“Either you give in to ultimatums or you opt for democracy.” With that, Greek prime minister Alexis Tsipras encouraged citizens to pass judgment on the country’s latest bailout deal in a referendum this weekend. There’s just one snag: The offer has expired and Greece’s lenders say it is no longer valid.
That makes the prime minister’s high-minded appeal to democracy ring hollow. After all, nobody is quite sure what they’re voting on. In the meantime, the referendum gambit has cut Athens loose from its rescue program, forcing it to default on the IMF and close banks to conserve cash.

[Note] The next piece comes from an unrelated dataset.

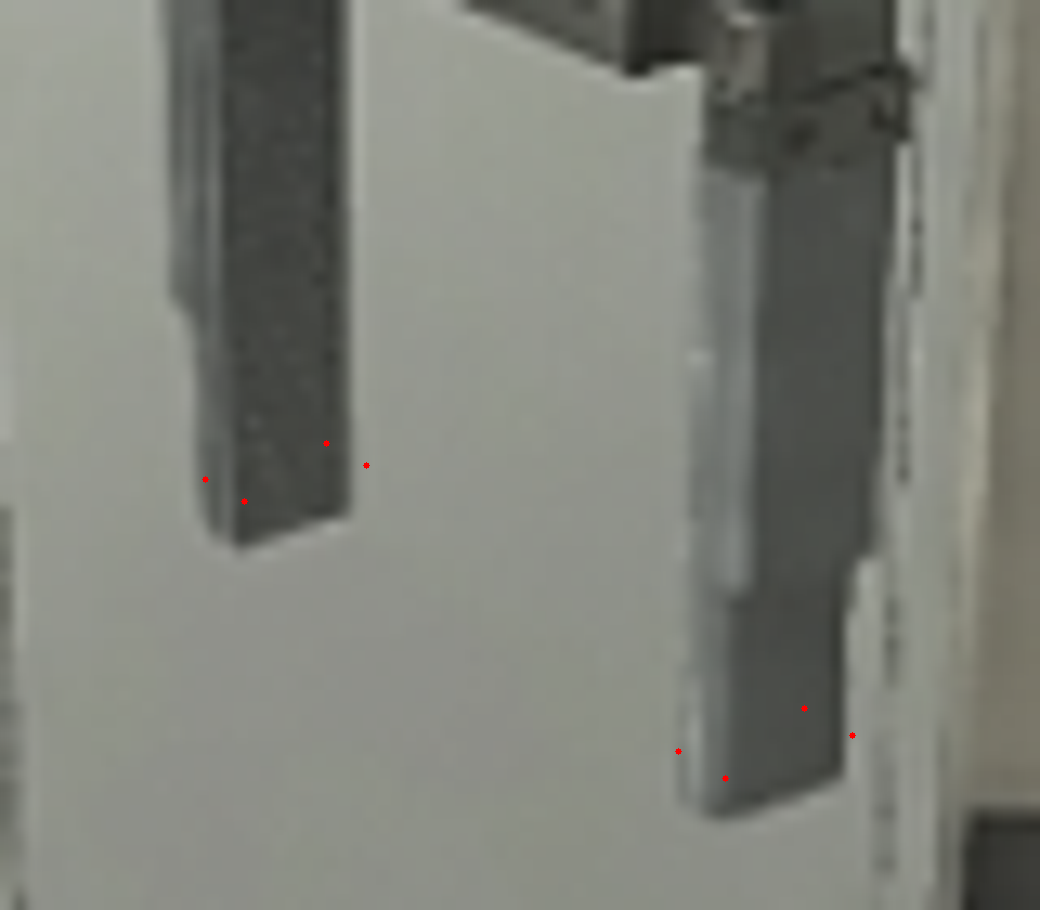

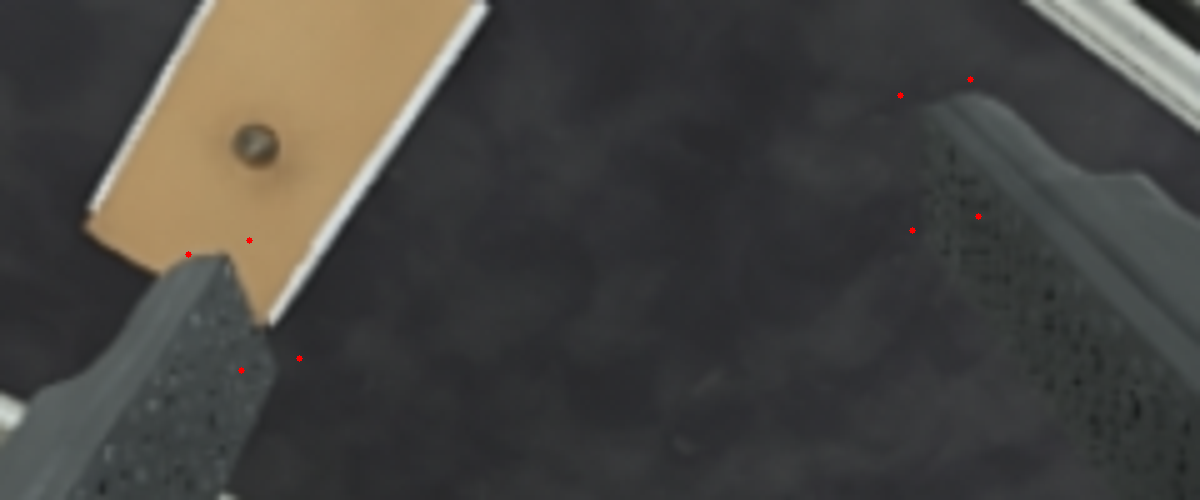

Some things are too important to be left to voters. At least, that’s what Joschka Fischer, Germany’s former foreign minister, told a room of eurocrats (and this reporter) earlier this week. Few of the most important decisions in his country’s post-war history would have won a majority if put to a vote, he said. Why should Ireland’s pesky habit of rejecting EU treaty changes to rebuke the local government overturn the will of the entire bloc? And California is hardly the best-run state in the US because it relies so heavily on direct democracy—quite the opposite.
Mix in money, and things get trickier still. Bo Lundgren, the architect of Sweden’s much admired bank bailout program in the early 1990s, says that voters would have never approved of his government’s moves if they asked for it. Former US treasury secretary Tim Geithner offered a similar analysis of his efforts to clean up the country’s subprime mess: “You have to do things that are going to be fundamentally impossible to explain to people.”
In short, those who earn the people’s mandate should know when to lead and when to follow. Tsipras has punted a tough decision to his people, when history suggests that it requires brave, proactive, and potentially unpopular leadership. Too little democracy is a bad thing, of course, but so is too much of it.